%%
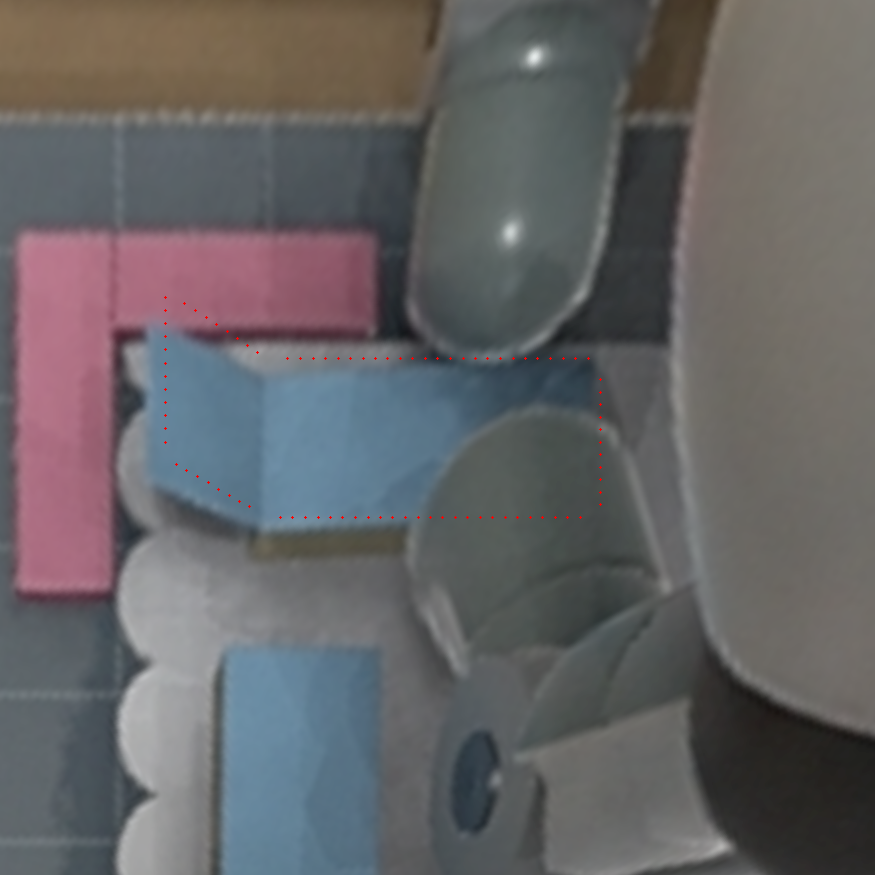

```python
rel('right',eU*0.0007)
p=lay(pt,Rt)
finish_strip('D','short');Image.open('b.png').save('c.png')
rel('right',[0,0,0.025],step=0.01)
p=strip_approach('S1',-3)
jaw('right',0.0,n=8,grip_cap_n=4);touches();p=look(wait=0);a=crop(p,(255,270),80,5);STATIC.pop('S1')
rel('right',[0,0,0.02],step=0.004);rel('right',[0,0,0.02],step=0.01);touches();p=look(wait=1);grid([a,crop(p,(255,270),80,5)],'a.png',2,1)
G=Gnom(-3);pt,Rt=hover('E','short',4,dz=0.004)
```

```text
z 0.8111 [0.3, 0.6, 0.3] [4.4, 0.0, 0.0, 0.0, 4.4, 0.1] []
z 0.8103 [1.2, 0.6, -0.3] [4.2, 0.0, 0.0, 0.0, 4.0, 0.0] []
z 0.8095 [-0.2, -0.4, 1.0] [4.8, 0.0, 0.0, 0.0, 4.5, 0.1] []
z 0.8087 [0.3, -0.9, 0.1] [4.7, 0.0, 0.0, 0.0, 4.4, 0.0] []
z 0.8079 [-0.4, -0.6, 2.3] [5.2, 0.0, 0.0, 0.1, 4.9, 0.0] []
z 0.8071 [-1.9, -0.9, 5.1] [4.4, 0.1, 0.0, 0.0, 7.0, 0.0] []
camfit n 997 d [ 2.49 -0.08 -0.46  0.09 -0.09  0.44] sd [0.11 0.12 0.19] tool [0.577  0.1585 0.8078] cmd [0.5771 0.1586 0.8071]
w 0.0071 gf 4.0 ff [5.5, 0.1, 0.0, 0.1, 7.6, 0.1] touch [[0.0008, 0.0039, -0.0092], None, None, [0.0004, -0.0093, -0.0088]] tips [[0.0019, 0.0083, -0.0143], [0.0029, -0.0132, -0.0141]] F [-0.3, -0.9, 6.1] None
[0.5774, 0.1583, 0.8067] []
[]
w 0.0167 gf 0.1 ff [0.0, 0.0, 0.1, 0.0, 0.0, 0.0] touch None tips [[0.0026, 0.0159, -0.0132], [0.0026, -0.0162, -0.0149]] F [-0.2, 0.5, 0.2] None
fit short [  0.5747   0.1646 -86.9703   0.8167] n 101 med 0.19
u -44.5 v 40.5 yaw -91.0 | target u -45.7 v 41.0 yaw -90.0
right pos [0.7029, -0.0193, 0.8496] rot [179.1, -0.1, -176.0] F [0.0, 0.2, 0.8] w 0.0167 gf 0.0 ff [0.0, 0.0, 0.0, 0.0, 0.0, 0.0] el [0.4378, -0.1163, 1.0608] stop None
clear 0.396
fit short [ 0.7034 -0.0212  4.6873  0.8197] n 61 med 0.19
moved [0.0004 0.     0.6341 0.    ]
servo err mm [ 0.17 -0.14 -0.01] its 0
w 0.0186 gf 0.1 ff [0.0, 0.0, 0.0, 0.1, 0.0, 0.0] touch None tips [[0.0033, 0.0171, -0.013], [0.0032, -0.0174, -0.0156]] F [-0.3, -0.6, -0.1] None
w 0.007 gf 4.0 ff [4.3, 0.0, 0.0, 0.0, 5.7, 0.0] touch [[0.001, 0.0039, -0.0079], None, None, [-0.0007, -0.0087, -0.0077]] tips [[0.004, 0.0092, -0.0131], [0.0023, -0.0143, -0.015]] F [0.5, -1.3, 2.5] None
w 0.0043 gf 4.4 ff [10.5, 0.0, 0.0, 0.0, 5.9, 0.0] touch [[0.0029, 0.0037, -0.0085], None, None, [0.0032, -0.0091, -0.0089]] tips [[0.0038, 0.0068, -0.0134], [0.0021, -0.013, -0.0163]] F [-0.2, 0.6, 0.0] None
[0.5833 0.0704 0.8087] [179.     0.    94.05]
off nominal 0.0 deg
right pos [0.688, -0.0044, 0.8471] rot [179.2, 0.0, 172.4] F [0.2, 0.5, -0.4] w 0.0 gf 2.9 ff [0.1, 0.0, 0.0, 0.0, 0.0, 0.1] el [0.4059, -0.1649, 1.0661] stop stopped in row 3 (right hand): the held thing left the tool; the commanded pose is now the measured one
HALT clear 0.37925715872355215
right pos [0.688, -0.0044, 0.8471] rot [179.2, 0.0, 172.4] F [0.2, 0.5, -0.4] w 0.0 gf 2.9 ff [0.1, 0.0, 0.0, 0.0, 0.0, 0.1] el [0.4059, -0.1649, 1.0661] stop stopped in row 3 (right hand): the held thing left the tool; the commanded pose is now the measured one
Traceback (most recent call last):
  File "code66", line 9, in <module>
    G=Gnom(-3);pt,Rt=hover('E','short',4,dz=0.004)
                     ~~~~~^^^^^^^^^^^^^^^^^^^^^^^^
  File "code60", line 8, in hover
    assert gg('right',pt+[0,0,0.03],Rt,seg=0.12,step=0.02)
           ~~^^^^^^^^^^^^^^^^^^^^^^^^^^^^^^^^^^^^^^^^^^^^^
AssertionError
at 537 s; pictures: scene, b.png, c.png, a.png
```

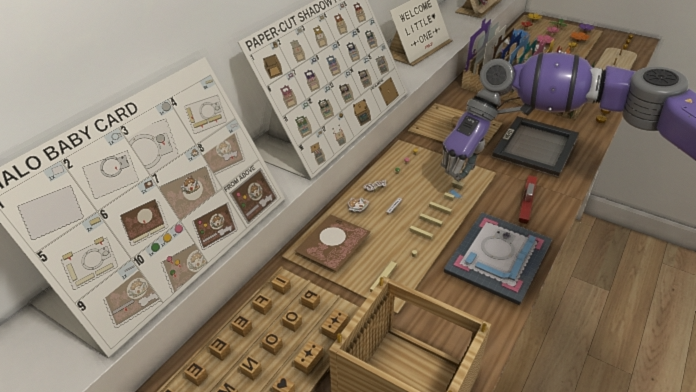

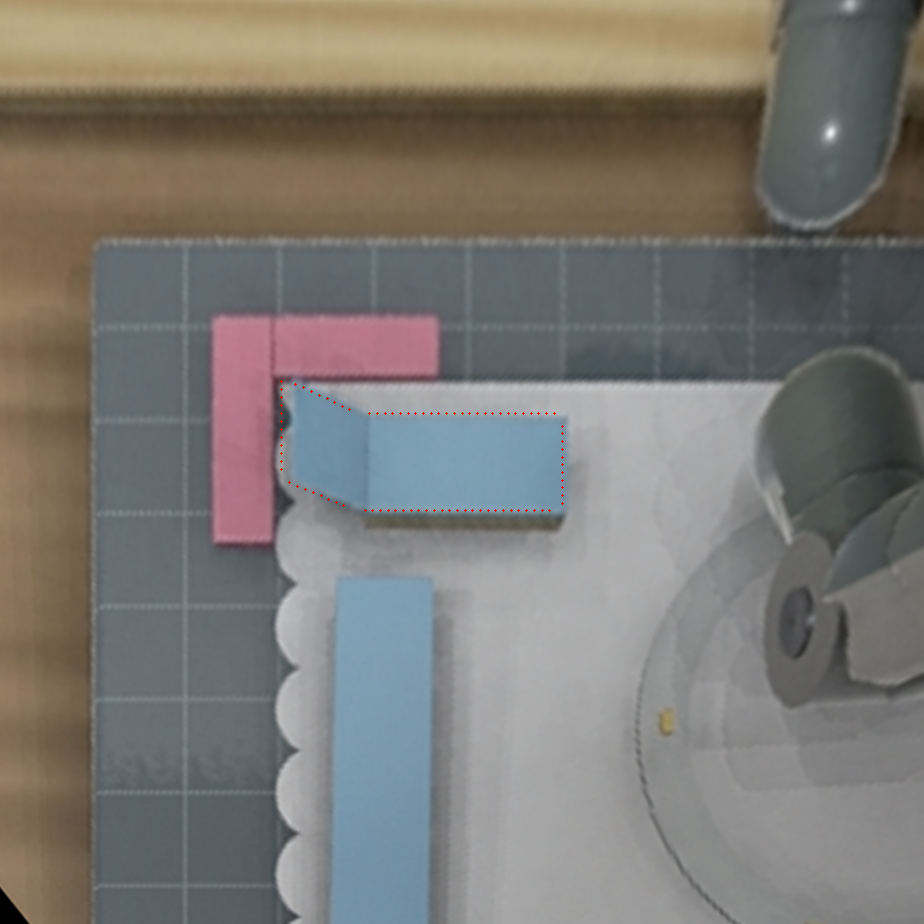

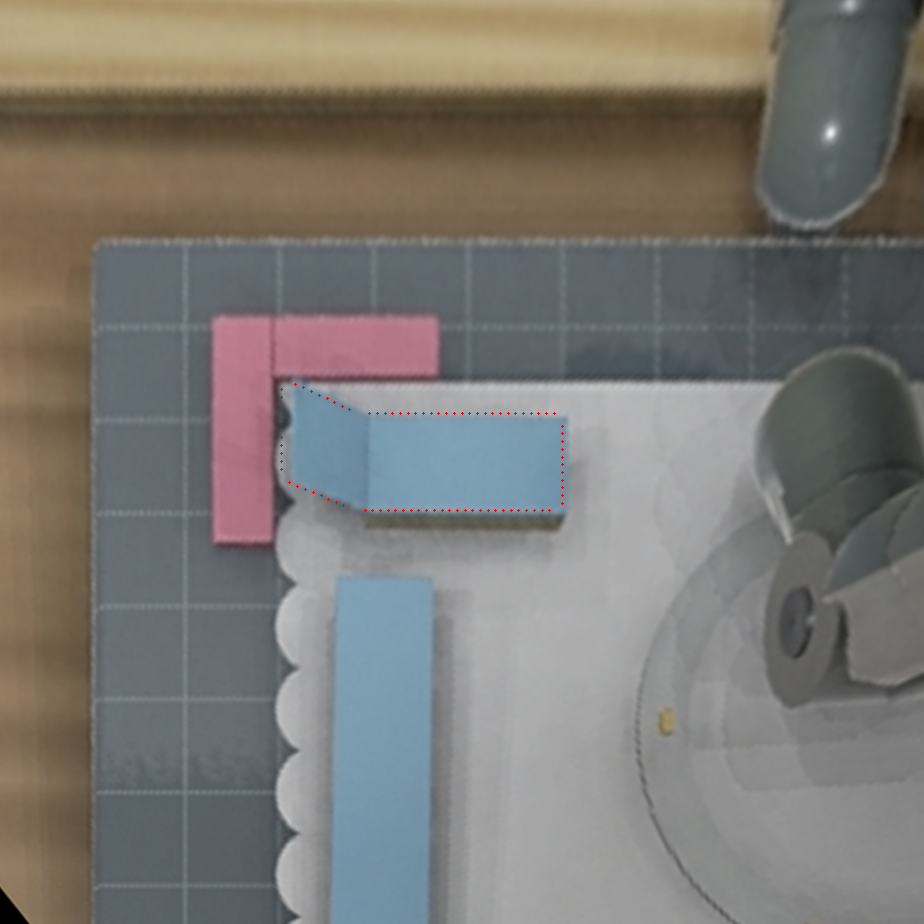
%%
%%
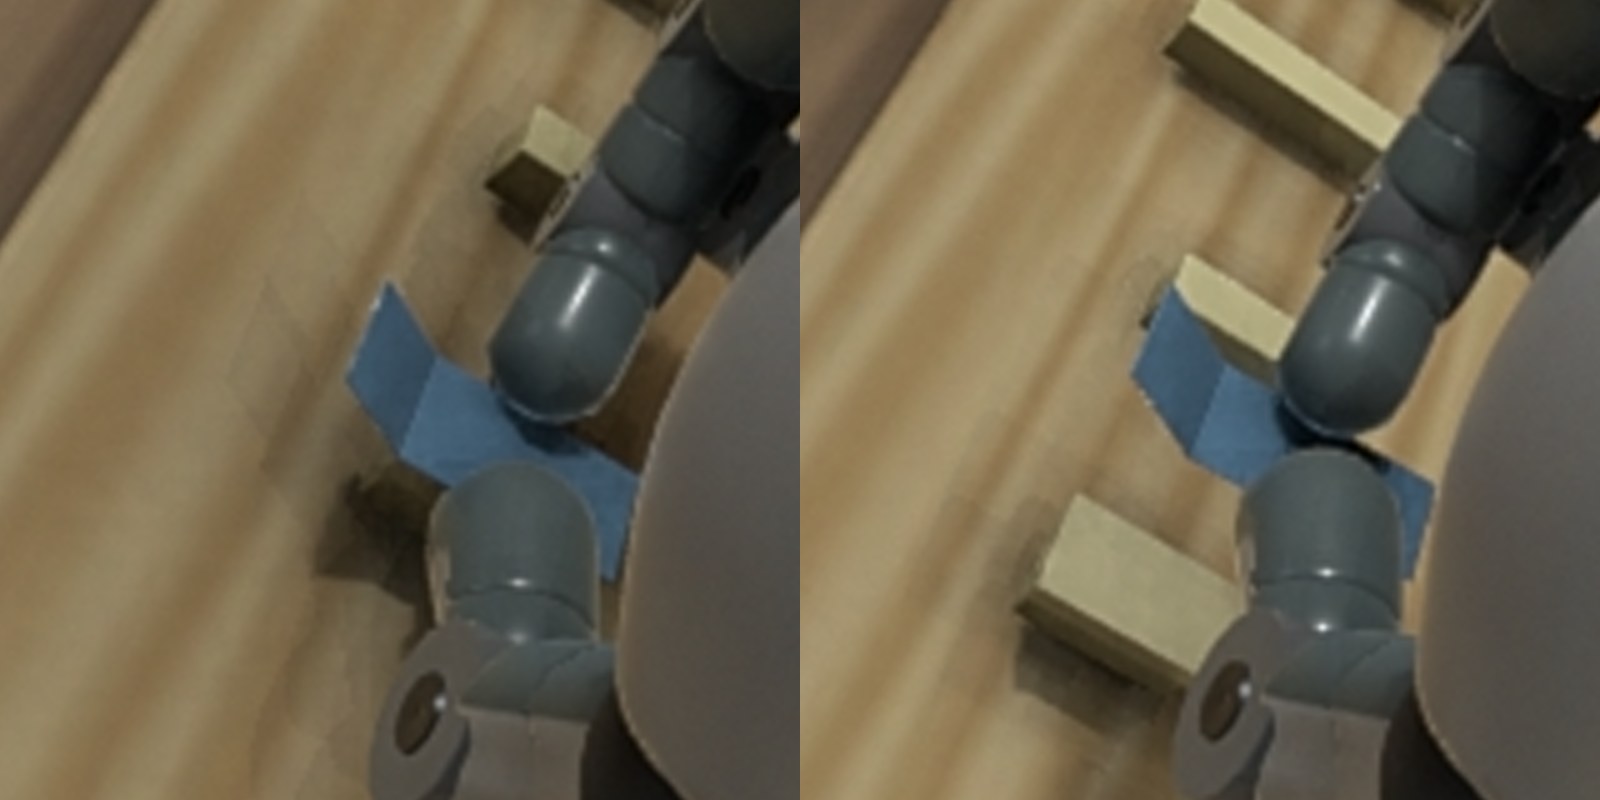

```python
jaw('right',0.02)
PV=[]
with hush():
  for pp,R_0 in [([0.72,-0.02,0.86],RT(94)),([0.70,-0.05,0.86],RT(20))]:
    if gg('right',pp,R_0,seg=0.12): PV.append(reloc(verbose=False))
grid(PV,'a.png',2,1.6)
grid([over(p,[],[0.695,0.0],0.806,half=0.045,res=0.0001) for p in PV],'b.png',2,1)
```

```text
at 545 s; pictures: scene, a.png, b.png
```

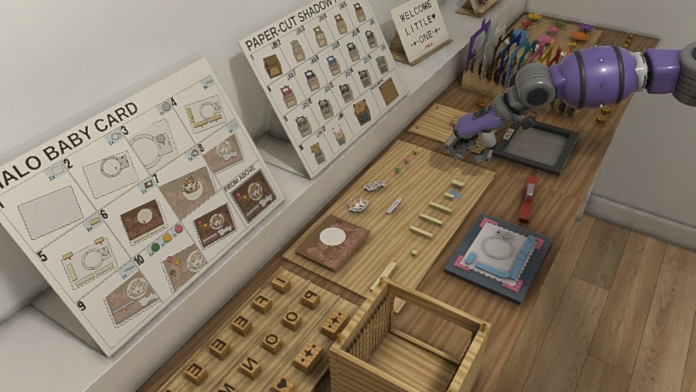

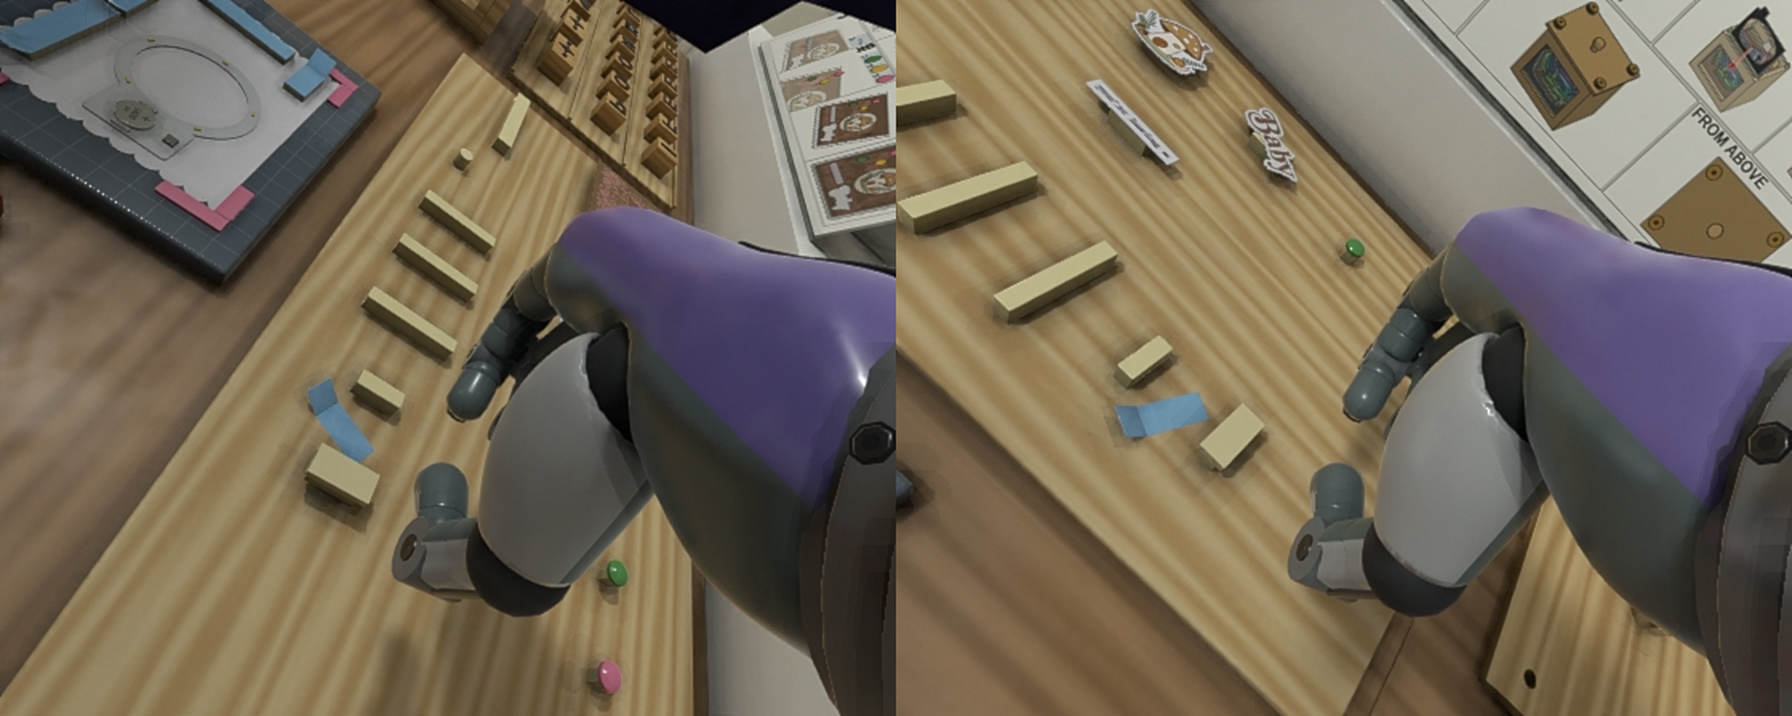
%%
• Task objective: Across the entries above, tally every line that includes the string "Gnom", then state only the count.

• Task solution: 2